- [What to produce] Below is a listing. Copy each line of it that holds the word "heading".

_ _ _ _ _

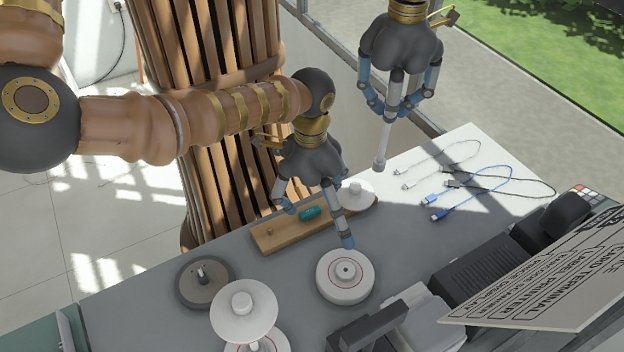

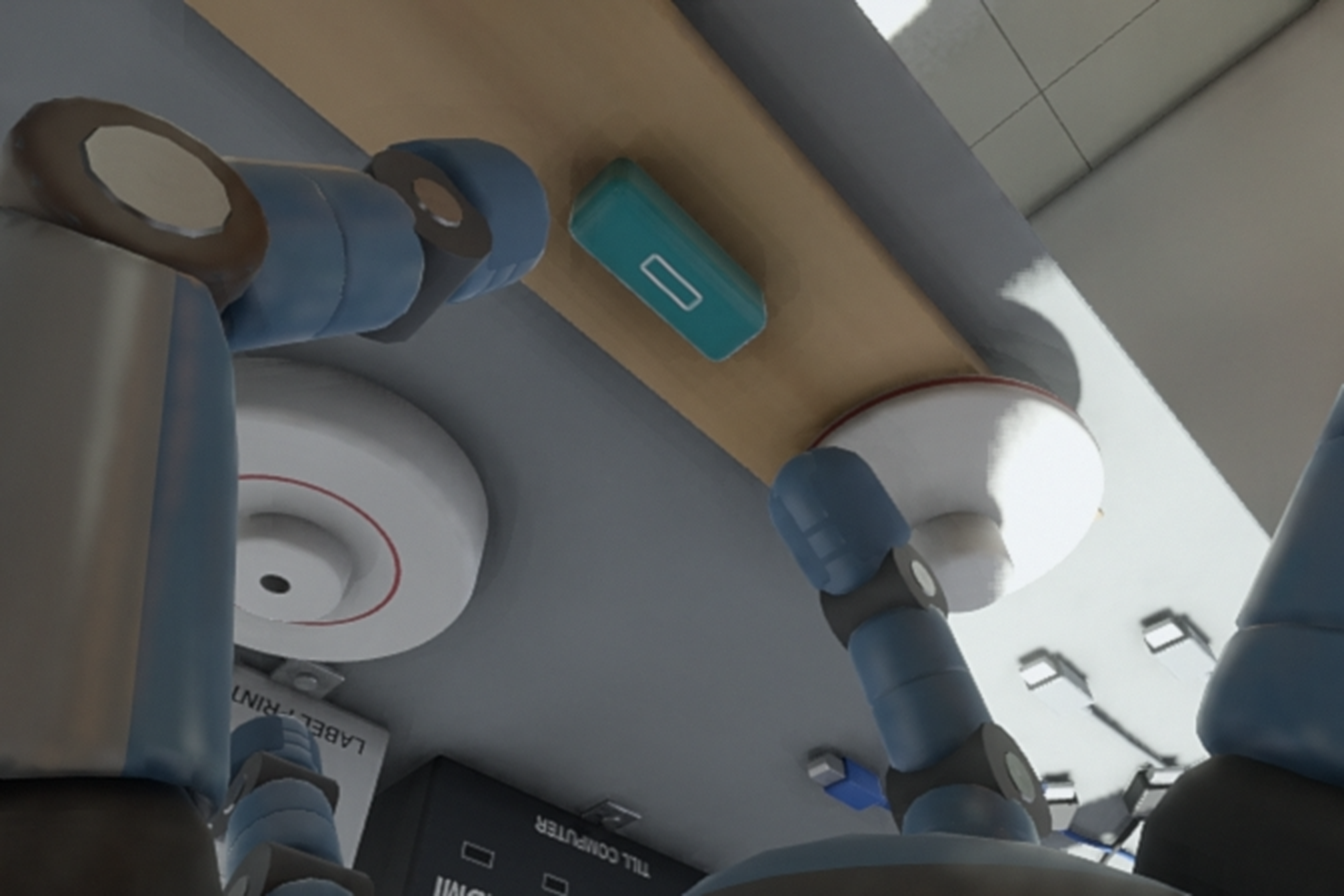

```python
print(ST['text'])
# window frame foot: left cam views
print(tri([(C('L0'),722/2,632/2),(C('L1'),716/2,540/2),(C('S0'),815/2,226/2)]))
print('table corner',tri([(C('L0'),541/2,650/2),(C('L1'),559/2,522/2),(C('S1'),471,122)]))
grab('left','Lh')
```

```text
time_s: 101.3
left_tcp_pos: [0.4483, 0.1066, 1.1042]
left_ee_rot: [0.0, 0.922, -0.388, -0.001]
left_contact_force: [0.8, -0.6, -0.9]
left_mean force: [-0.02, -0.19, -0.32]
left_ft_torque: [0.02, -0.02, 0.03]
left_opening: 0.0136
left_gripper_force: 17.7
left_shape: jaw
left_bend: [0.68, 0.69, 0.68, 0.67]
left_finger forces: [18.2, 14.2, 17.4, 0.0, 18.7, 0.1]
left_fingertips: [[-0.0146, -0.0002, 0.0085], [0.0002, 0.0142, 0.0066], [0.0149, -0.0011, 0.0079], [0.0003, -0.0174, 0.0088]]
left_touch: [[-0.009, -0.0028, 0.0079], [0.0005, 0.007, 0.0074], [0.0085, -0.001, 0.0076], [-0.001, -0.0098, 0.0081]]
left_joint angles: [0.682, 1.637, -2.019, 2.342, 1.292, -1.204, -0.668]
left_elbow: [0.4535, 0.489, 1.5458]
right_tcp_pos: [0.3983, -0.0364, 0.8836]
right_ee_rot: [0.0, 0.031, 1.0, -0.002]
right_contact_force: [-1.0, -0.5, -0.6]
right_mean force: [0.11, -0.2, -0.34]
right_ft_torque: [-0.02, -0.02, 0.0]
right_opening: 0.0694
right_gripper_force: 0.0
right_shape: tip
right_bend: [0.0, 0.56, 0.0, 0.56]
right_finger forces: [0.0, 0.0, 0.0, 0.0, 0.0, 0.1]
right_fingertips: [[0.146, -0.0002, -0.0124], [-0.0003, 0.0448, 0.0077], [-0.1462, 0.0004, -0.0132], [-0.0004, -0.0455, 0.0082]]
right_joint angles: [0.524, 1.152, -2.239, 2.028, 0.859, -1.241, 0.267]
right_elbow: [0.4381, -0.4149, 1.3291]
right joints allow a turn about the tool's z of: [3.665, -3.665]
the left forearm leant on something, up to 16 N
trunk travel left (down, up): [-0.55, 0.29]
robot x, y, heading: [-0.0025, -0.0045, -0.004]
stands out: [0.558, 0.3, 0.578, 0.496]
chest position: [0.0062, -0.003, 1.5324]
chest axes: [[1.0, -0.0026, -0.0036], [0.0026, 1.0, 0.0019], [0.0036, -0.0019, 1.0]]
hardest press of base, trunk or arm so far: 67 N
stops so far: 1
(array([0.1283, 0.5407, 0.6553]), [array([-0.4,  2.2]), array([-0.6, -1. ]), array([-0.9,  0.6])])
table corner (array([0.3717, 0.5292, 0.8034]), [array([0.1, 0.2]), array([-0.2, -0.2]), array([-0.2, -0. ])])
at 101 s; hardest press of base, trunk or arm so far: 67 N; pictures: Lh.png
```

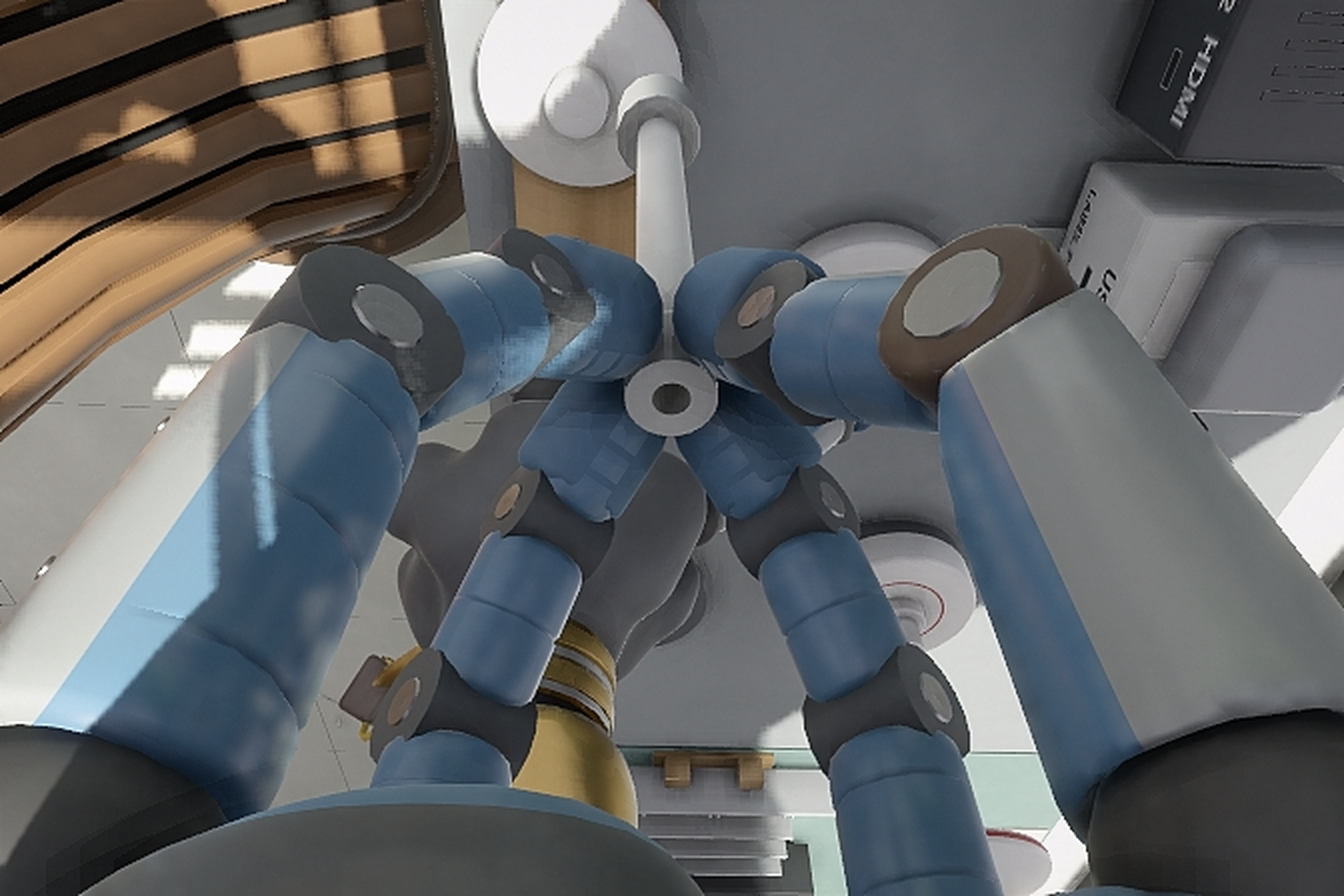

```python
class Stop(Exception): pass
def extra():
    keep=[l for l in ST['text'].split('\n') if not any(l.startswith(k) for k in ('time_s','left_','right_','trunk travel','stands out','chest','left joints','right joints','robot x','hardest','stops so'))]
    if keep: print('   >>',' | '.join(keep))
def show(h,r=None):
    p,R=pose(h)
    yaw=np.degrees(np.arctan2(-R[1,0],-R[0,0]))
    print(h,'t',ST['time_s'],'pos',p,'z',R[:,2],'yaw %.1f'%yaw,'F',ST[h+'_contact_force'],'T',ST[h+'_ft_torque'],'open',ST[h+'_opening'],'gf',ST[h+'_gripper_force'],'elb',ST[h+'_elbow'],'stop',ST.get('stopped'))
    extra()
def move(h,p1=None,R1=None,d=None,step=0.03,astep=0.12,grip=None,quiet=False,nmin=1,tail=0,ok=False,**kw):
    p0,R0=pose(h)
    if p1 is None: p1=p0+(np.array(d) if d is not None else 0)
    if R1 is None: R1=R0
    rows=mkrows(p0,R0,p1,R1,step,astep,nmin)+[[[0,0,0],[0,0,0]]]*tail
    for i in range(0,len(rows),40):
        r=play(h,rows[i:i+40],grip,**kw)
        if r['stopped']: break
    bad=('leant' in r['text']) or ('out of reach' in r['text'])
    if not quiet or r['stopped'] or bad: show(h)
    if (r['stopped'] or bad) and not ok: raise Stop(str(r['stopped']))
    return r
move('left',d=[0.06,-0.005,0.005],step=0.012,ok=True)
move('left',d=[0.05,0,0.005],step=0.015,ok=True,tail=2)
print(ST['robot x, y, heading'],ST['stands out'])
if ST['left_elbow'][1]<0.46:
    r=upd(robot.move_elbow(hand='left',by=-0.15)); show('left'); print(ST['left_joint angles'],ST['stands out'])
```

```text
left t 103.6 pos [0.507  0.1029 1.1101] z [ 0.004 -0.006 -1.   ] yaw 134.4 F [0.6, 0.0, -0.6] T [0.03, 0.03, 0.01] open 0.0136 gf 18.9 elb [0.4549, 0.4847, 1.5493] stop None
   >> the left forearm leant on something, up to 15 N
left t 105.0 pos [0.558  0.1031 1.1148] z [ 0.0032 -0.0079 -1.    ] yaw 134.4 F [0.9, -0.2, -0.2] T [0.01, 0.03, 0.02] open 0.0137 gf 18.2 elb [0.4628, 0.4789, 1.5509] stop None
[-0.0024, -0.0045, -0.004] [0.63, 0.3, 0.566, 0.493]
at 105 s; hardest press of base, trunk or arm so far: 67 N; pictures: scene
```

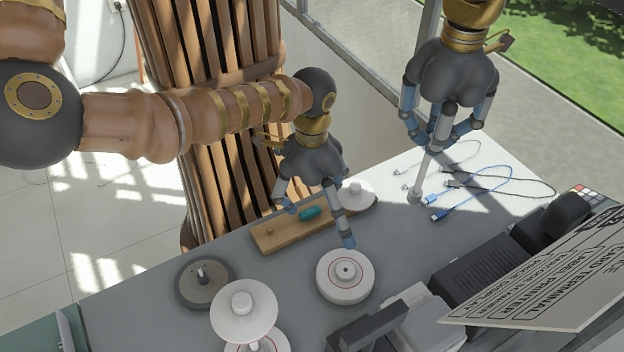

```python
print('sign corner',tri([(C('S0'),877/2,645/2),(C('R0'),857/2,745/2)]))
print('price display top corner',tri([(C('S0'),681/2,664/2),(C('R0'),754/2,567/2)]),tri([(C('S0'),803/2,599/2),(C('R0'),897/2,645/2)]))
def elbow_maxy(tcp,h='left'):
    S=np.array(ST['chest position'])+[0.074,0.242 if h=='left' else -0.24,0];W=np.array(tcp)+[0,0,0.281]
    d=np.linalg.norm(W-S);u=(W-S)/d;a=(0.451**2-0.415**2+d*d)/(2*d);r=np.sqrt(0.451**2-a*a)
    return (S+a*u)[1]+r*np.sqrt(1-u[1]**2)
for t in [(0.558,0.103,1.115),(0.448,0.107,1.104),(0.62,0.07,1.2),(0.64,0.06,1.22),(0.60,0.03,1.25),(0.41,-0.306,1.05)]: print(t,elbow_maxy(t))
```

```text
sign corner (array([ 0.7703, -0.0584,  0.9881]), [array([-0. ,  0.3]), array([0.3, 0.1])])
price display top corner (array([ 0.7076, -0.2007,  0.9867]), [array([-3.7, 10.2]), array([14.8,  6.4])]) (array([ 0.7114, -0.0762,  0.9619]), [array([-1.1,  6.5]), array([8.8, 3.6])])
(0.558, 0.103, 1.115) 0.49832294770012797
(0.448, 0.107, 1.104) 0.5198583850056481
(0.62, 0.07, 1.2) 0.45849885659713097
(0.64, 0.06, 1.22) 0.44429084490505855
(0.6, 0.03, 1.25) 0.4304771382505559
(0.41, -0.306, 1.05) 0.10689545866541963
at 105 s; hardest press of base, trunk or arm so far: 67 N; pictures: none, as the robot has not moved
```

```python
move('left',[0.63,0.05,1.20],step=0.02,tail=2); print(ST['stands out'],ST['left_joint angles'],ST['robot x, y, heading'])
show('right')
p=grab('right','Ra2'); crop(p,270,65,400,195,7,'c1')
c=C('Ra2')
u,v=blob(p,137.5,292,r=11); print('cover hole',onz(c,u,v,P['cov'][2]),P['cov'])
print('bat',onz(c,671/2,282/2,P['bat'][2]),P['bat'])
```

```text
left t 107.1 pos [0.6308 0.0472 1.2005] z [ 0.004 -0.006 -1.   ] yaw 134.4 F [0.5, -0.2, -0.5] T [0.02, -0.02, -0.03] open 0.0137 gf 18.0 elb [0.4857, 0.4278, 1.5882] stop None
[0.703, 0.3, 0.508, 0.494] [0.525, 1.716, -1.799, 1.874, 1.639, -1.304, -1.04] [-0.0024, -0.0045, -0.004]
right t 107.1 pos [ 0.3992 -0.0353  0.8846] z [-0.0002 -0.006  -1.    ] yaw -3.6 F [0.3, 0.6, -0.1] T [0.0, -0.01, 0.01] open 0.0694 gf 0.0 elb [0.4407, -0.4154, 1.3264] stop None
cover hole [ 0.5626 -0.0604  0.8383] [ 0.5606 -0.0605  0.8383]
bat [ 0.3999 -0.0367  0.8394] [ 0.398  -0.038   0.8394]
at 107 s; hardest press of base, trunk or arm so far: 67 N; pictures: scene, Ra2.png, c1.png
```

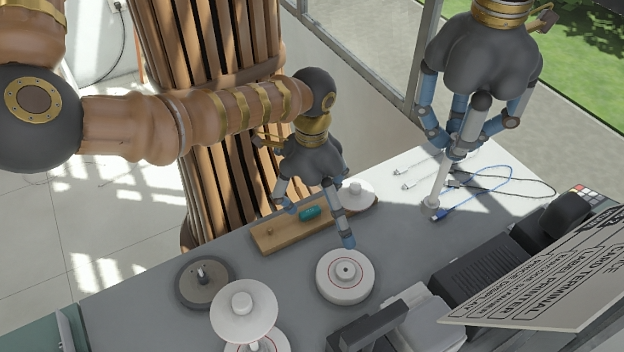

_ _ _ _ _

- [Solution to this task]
robot x, y, heading: [-0.0025, -0.0045, -0.004]
print(ST['robot x, y, heading'],ST['stands out'])
move('left',[0.63,0.05,1.20],step=0.02,tail=2); print(ST['stands out'],ST['left_joint angles'],ST['robot x, y, heading'])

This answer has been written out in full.